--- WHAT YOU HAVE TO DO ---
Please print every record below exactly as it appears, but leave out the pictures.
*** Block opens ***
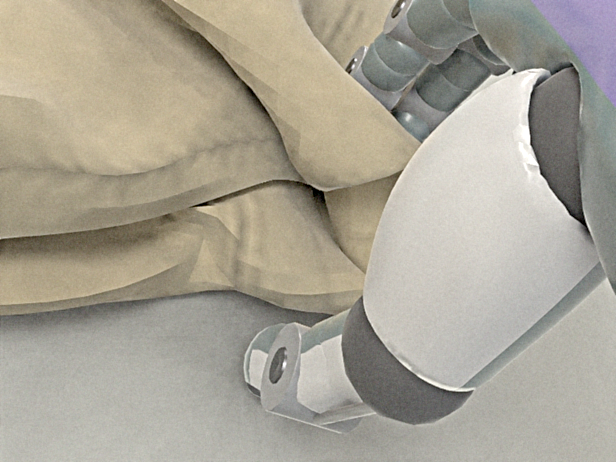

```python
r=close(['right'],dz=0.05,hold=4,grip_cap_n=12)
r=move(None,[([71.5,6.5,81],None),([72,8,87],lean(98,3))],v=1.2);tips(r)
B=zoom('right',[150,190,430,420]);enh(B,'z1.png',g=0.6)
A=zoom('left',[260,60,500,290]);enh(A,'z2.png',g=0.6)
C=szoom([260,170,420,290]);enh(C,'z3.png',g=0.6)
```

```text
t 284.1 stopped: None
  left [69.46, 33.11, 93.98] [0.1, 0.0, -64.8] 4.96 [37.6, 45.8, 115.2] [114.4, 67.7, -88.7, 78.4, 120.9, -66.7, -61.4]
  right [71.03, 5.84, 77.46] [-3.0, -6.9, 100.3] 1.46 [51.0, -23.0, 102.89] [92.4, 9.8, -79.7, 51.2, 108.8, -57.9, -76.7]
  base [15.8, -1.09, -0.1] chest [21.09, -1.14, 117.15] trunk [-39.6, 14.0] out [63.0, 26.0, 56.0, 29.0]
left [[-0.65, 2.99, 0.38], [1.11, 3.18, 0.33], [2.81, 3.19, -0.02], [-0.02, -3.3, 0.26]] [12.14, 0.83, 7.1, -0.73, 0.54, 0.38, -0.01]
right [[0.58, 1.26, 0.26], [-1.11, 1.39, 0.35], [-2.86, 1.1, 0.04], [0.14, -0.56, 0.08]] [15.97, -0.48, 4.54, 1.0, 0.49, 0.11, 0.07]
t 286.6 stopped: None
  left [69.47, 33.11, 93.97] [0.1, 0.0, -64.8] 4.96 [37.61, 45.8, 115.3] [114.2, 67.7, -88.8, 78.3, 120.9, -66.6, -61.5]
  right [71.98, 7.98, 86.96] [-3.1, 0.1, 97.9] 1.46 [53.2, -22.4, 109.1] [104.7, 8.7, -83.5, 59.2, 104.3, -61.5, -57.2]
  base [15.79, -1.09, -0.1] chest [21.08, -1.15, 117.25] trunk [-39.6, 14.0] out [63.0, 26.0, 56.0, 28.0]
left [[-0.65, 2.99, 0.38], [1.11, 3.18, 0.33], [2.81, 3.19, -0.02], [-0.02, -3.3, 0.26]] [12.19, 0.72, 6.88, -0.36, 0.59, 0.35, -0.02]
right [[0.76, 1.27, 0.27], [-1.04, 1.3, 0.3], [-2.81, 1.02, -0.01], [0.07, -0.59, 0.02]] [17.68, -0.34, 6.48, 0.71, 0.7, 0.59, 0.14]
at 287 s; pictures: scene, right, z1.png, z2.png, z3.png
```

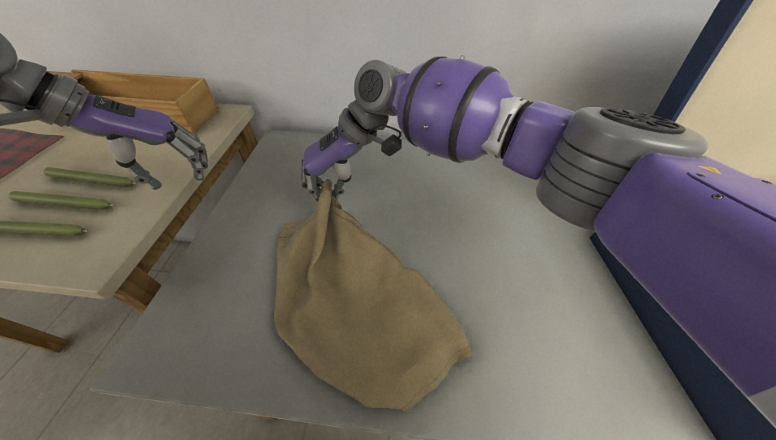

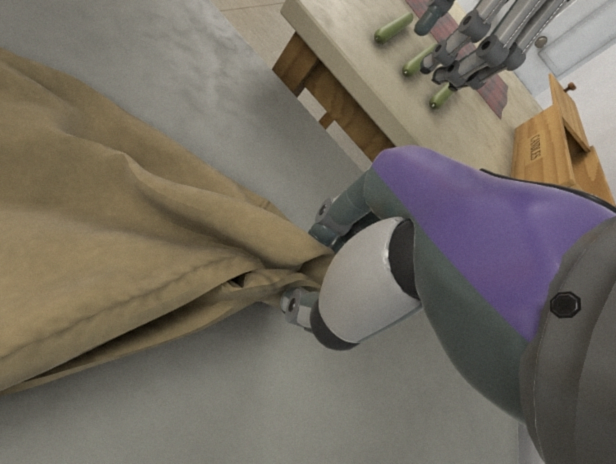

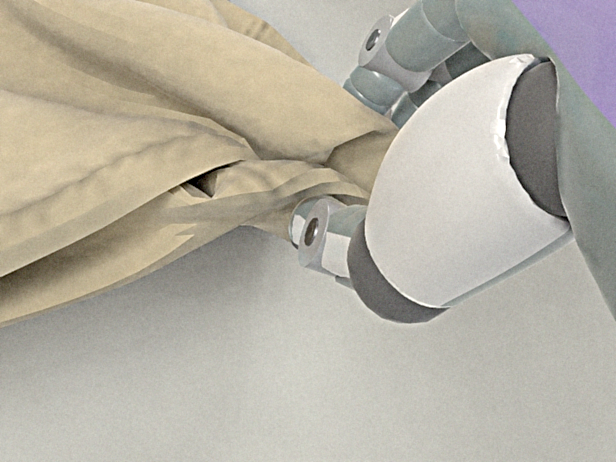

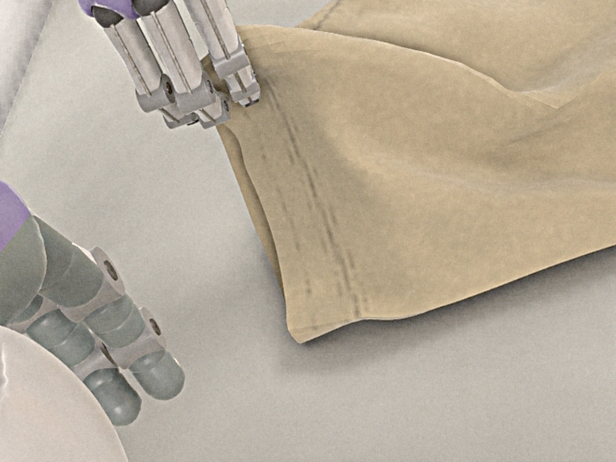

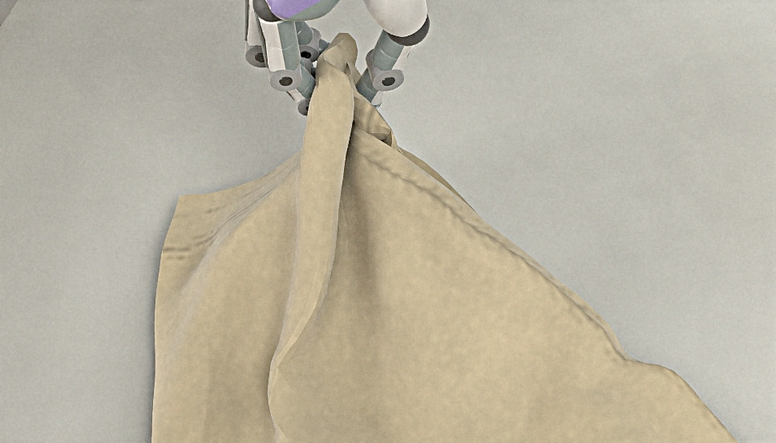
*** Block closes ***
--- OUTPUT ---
```python
r=close(['right'],dz=0.05,hold=4,grip_cap_n=12)
r=move(None,[([71.5,6.5,81],None),([72,8,87],lean(98,3))],v=1.2);tips(r)
B=zoom('right',[150,190,430,420]);enh(B,'z1.png',g=0.6)
A=zoom('left',[260,60,500,290]);enh(A,'z2.png',g=0.6)
C=szoom([260,170,420,290]);enh(C,'z3.png',g=0.6)
```

```text
t 284.1 stopped: None
  left [69.46, 33.11, 93.98] [0.1, 0.0, -64.8] 4.96 [37.6, 45.8, 115.2] [114.4, 67.7, -88.7, 78.4, 120.9, -66.7, -61.4]
  right [71.03, 5.84, 77.46] [-3.0, -6.9, 100.3] 1.46 [51.0, -23.0, 102.89] [92.4, 9.8, -79.7, 51.2, 108.8, -57.9, -76.7]
  base [15.8, -1.09, -0.1] chest [21.09, -1.14, 117.15] trunk [-39.6, 14.0] out [63.0, 26.0, 56.0, 29.0]
left [[-0.65, 2.99, 0.38], [1.11, 3.18, 0.33], [2.81, 3.19, -0.02], [-0.02, -3.3, 0.26]] [12.14, 0.83, 7.1, -0.73, 0.54, 0.38, -0.01]
right [[0.58, 1.26, 0.26], [-1.11, 1.39, 0.35], [-2.86, 1.1, 0.04], [0.14, -0.56, 0.08]] [15.97, -0.48, 4.54, 1.0, 0.49, 0.11, 0.07]
t 286.6 stopped: None
  left [69.47, 33.11, 93.97] [0.1, 0.0, -64.8] 4.96 [37.61, 45.8, 115.3] [114.2, 67.7, -88.8, 78.3, 120.9, -66.6, -61.5]
  right [71.98, 7.98, 86.96] [-3.1, 0.1, 97.9] 1.46 [53.2, -22.4, 109.1] [104.7, 8.7, -83.5, 59.2, 104.3, -61.5, -57.2]
  base [15.79, -1.09, -0.1] chest [21.08, -1.15, 117.25] trunk [-39.6, 14.0] out [63.0, 26.0, 56.0, 28.0]
left [[-0.65, 2.99, 0.38], [1.11, 3.18, 0.33], [2.81, 3.19, -0.02], [-0.02, -3.3, 0.26]] [12.19, 0.72, 6.88, -0.36, 0.59, 0.35, -0.02]
right [[0.76, 1.27, 0.27], [-1.04, 1.3, 0.3], [-2.81, 1.02, -0.01], [0.07, -0.59, 0.02]] [17.68, -0.34, 6.48, 0.71, 0.7, 0.59, 0.14]
at 287 s; pictures: scene, right, z1.png, z2.png, z3.png
```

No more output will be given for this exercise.